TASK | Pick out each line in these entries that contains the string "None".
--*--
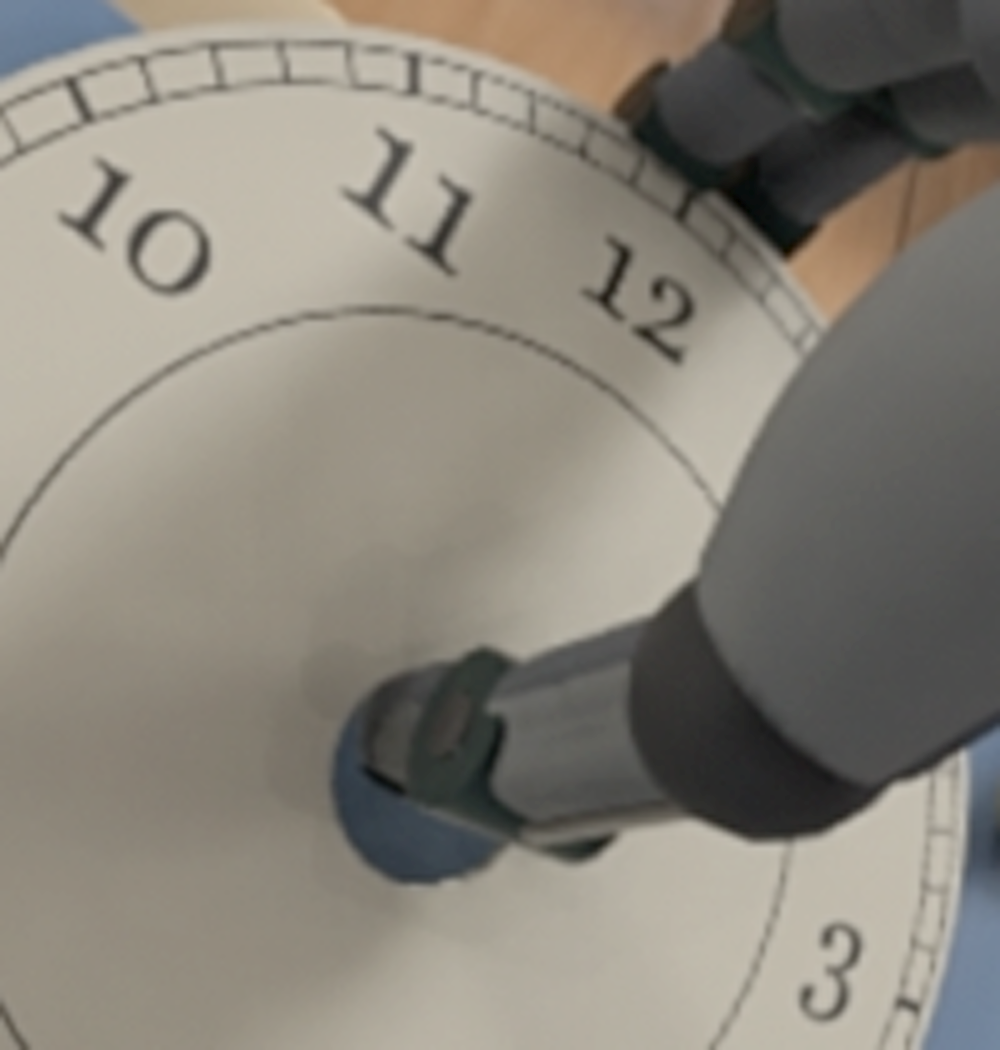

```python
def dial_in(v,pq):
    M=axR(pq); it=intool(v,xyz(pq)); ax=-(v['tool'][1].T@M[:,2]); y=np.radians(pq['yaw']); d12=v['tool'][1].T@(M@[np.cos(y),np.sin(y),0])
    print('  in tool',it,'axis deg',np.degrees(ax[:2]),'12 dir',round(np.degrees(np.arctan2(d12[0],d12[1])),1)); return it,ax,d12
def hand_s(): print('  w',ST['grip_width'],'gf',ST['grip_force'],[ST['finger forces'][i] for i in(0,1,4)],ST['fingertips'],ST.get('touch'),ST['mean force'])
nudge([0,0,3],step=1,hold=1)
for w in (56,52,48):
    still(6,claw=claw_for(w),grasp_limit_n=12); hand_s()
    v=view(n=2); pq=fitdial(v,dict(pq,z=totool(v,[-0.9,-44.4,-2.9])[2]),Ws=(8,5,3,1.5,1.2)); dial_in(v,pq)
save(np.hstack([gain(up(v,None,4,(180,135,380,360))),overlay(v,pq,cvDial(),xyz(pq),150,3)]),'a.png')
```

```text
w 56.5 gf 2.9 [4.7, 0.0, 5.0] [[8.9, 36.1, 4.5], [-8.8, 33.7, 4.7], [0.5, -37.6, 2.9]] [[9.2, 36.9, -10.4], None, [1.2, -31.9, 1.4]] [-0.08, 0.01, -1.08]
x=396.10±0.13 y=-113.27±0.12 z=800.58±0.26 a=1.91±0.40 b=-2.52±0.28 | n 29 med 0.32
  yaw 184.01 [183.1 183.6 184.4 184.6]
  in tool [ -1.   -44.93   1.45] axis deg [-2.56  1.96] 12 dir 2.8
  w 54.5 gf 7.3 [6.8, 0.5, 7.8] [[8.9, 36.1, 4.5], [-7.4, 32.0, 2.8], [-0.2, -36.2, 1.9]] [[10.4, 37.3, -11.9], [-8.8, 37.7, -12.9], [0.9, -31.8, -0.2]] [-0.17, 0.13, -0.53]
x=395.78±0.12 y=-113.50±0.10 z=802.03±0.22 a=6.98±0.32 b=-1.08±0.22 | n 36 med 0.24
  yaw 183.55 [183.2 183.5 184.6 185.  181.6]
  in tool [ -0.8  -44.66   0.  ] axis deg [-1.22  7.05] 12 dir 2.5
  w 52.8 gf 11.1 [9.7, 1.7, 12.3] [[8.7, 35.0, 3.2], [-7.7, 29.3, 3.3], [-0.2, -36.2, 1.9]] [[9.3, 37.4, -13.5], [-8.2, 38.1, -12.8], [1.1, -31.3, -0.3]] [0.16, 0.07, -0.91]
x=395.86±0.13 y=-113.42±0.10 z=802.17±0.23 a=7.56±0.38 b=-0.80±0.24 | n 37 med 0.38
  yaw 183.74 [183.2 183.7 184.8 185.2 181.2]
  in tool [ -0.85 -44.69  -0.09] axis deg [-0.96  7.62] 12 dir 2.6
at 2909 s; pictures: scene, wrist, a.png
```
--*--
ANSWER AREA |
save(np.hstack([gain(up(v,None,4,(180,135,380,360))),overlay(v,pq,cvDial(),xyz(pq),150,3)]),'a.png')
w 56.5 gf 2.9 [4.7, 0.0, 5.0] [[8.9, 36.1, 4.5], [-8.8, 33.7, 4.7], [0.5, -37.6, 2.9]] [[9.2, 36.9, -10.4], None, [1.2, -31.9, 1.4]] [-0.08, 0.01, -1.08]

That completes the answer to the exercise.